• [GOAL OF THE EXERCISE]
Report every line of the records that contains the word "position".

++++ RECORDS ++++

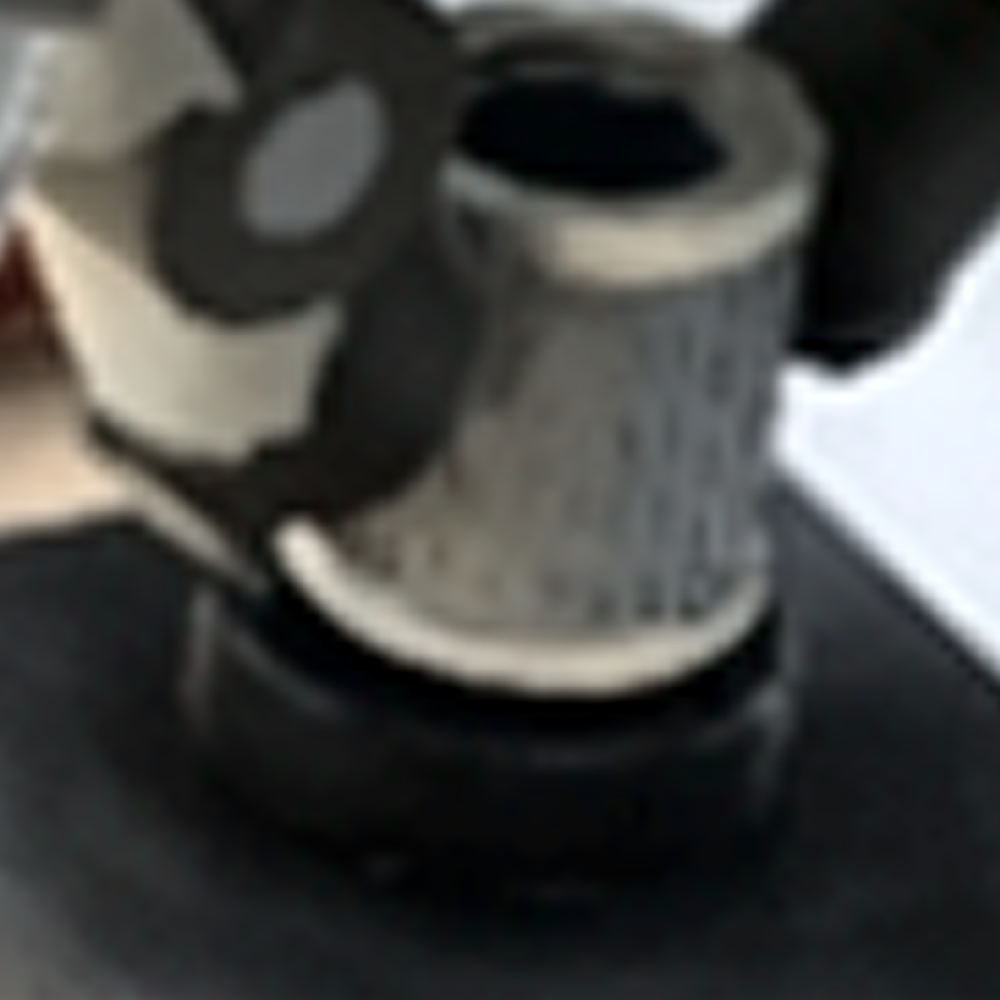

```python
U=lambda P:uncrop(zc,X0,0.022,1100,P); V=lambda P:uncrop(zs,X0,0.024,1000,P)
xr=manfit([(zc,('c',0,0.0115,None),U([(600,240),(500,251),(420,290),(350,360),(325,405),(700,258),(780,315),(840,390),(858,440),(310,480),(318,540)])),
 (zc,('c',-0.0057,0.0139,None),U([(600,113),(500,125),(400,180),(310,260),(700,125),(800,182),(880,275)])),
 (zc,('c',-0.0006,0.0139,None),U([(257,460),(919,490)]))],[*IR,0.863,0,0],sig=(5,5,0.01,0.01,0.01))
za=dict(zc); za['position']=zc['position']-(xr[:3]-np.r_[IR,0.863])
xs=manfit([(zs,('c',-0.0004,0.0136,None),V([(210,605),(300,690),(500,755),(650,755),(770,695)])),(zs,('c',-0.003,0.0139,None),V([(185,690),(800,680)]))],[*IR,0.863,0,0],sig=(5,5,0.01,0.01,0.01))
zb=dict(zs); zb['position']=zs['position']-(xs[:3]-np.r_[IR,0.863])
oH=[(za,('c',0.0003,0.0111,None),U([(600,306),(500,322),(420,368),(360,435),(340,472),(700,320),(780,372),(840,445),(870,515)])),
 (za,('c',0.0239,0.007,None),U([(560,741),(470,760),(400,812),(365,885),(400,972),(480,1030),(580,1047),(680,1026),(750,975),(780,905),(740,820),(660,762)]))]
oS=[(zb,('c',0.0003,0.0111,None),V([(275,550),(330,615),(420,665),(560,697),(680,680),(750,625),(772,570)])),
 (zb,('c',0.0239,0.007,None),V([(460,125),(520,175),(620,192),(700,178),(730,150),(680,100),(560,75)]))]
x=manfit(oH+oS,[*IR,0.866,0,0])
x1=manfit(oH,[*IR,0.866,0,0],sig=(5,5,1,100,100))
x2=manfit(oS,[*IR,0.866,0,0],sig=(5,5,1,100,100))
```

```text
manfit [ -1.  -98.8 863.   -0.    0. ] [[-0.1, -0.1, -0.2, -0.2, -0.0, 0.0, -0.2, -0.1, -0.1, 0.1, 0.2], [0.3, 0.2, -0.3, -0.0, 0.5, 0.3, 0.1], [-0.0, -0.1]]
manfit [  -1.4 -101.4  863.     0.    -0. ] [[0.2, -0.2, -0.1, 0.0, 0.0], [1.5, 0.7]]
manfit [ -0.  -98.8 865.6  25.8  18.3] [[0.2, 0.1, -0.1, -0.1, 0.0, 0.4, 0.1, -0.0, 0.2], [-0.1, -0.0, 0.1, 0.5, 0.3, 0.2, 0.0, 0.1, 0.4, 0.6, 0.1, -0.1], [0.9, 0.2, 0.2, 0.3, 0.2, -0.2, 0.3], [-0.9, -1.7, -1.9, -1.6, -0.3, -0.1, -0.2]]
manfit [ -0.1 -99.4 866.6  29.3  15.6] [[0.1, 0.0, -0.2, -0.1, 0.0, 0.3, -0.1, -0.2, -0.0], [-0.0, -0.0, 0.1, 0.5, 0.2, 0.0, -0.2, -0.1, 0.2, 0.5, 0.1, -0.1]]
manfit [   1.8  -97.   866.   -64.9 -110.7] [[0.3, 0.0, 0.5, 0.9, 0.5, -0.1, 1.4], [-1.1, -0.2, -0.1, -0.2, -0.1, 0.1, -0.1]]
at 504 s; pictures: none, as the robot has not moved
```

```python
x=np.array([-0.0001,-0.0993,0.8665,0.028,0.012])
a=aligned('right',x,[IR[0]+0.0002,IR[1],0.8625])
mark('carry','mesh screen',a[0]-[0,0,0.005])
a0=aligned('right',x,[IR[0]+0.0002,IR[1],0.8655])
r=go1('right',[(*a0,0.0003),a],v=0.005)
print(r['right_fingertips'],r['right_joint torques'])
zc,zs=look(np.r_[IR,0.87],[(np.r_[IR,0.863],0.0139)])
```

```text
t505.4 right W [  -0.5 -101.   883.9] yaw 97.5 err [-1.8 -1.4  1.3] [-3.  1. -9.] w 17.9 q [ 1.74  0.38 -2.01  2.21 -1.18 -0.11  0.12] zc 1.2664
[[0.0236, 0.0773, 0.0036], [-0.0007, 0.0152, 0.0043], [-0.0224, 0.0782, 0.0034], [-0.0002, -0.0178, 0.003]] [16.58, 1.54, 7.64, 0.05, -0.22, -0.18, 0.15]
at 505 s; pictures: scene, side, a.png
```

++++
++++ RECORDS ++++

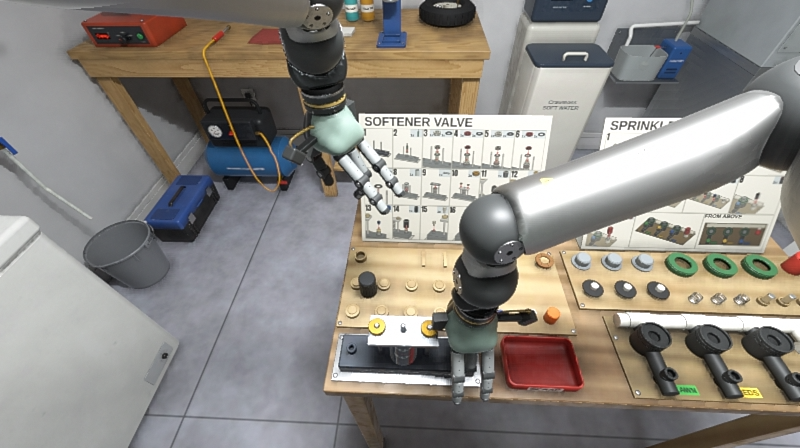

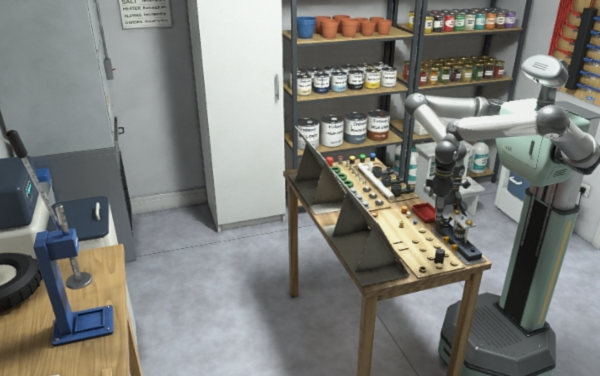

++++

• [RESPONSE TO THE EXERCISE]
za=dict(zc); za['position']=zc['position']-(xr[:3]-np.r_[IR,0.863])
zb=dict(zs); zb['position']=zs['position']-(xs[:3]-np.r_[IR,0.863])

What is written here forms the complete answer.